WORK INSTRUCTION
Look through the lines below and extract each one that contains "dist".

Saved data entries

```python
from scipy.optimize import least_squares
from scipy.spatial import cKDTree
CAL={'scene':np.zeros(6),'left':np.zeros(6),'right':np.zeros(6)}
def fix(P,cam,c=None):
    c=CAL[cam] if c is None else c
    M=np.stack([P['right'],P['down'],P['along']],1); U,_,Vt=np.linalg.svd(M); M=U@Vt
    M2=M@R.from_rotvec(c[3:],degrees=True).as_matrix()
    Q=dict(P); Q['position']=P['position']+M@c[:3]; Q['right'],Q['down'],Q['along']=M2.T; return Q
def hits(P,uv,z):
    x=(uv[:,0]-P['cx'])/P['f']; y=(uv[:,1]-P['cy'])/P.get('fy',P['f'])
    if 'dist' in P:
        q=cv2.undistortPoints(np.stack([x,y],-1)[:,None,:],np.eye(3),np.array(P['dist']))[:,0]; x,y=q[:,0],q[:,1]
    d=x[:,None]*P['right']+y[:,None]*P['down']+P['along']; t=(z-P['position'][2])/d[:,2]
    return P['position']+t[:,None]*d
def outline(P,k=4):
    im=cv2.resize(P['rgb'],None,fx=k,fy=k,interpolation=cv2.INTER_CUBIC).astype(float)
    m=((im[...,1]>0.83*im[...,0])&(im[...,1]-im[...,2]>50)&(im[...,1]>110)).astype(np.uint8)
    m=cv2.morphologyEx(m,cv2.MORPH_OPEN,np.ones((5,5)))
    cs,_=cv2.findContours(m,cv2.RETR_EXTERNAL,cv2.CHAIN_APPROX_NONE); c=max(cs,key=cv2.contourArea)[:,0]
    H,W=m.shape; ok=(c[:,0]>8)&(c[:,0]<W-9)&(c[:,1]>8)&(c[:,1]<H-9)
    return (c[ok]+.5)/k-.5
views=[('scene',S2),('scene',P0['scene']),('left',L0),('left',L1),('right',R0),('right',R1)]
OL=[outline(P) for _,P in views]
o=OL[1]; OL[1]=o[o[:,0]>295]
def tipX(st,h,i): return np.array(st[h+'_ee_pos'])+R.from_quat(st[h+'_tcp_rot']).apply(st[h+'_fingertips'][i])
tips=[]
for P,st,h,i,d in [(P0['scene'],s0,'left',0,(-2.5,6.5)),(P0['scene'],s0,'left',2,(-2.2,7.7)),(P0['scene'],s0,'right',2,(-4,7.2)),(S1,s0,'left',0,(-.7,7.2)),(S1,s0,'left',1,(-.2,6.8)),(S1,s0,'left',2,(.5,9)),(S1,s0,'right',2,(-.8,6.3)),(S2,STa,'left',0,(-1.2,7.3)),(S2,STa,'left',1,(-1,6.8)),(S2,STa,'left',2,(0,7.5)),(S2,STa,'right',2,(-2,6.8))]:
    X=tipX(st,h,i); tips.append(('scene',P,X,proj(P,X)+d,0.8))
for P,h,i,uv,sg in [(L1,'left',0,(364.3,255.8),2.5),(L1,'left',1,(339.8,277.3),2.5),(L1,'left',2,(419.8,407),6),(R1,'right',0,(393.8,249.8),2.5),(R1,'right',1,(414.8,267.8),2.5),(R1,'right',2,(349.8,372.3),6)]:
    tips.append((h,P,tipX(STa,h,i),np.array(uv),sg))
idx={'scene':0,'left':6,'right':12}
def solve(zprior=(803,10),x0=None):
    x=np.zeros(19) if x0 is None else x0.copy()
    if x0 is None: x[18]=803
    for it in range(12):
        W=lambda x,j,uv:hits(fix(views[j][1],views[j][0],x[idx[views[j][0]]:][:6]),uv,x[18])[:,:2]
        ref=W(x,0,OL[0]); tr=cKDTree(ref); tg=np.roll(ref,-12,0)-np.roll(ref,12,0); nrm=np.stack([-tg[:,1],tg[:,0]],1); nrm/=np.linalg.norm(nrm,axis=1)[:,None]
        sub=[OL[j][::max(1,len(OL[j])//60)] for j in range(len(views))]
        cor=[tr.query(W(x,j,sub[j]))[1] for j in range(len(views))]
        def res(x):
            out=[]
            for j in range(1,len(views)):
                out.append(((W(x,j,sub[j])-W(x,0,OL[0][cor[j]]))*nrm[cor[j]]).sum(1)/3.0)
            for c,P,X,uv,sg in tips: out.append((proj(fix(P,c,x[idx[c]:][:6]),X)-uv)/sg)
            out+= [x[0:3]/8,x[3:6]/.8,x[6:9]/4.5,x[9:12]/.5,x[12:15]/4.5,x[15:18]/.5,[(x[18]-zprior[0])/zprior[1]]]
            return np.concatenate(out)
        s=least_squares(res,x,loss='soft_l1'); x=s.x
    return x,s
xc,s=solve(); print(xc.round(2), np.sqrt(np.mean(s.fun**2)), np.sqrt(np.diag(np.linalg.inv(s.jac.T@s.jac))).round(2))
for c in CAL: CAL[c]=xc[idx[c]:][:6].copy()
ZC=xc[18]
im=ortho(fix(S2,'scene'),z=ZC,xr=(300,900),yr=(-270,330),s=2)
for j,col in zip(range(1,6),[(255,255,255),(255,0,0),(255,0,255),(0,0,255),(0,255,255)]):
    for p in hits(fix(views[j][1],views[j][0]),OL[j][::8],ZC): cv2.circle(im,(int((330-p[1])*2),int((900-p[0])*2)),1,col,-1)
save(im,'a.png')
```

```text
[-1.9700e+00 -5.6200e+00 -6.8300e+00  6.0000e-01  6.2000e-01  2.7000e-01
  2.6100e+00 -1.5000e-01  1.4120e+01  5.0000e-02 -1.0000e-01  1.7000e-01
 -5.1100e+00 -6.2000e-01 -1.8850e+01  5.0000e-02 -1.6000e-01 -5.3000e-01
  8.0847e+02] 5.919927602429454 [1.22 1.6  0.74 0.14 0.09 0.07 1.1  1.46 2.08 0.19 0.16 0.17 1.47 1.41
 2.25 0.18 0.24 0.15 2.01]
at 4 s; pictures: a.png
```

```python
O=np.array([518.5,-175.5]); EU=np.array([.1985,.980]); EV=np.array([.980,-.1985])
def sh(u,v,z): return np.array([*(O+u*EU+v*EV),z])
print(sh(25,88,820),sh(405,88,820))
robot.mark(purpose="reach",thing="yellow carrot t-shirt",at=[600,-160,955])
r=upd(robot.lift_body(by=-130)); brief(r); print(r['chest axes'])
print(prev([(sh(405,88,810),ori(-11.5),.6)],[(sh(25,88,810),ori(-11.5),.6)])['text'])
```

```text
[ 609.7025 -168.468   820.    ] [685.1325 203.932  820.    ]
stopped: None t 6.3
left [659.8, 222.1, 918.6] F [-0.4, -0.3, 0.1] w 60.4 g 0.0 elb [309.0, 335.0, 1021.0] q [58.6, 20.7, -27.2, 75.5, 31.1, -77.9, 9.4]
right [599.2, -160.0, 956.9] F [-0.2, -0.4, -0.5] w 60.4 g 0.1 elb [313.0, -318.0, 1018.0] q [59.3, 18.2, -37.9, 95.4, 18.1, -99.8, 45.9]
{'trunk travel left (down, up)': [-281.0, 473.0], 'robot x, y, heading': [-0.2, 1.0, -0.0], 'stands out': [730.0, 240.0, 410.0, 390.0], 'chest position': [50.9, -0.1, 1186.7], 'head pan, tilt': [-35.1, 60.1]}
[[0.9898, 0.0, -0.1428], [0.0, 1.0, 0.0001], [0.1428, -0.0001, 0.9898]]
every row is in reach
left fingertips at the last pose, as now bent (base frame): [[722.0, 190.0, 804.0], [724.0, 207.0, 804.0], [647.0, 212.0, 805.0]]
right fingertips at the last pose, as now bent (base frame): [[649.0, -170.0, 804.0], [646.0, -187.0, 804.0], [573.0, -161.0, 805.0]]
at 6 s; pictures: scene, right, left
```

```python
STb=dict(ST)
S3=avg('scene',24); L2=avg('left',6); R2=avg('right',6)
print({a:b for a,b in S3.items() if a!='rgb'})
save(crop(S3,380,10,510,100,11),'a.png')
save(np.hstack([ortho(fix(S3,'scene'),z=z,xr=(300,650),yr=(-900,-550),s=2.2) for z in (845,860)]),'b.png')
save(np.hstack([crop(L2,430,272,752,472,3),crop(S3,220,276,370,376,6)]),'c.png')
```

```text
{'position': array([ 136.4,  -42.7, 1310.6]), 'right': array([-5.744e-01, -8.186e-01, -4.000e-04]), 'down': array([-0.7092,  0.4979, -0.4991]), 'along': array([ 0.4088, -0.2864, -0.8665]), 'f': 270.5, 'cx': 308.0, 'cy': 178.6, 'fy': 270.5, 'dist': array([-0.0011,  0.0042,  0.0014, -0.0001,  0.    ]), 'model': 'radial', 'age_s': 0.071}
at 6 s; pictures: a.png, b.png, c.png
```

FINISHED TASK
    if 'dist' in P:
        q=cv2.undistortPoints(np.stack([x,y],-1)[:,None,:],np.eye(3),np.array(P['dist']))[:,0]; x,y=q[:,0],q[:,1]
{'position': array([ 136.4,  -42.7, 1310.6]), 'right': array([-5.744e-01, -8.186e-01, -4.000e-04]), 'down': array([-0.7092,  0.4979, -0.4991]), 'along': array([ 0.4088, -0.2864, -0.8665]), 'f': 270.5, 'cx': 308.0, 'cy': 178.6, 'fy': 270.5, 'dist': array([-0.0011,  0.0042,  0.0014, -0.0001,  0.    ]), 'model': 'radial', 'age_s': 0.071}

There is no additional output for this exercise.